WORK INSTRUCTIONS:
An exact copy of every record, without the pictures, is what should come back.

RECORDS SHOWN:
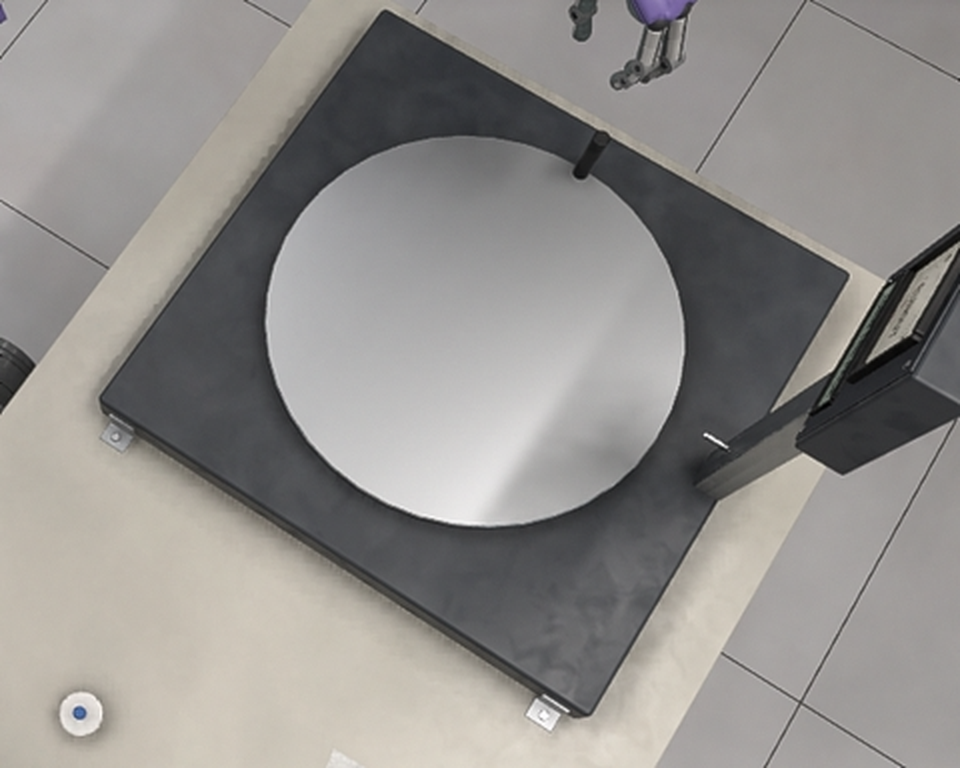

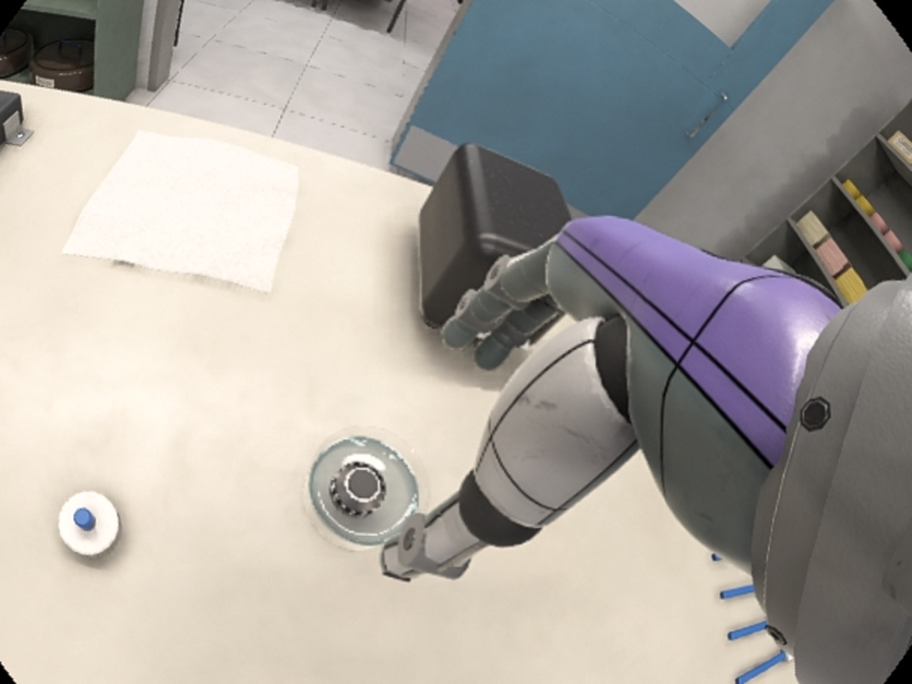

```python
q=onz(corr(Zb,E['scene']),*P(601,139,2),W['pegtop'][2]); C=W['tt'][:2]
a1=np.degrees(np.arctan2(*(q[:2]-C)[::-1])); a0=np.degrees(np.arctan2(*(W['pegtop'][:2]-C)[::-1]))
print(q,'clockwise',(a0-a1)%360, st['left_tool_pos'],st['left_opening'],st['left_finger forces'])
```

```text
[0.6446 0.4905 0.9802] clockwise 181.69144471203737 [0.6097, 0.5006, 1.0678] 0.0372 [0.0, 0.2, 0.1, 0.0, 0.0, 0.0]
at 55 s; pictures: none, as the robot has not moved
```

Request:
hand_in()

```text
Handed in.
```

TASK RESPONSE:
```python
q=onz(corr(Zb,E['scene']),*P(601,139,2),W['pegtop'][2]); C=W['tt'][:2]
a1=np.degrees(np.arctan2(*(q[:2]-C)[::-1])); a0=np.degrees(np.arctan2(*(W['pegtop'][:2]-C)[::-1]))
print(q,'clockwise',(a0-a1)%360, st['left_tool_pos'],st['left_opening'],st['left_finger forces'])
```

```text
[0.6446 0.4905 0.9802] clockwise 181.69144471203737 [0.6097, 0.5006, 1.0678] 0.0372 [0.0, 0.2, 0.1, 0.0, 0.0, 0.0]
at 55 s; pictures: none, as the robot has not moved
```

Request:
hand_in()

```text
Handed in.
```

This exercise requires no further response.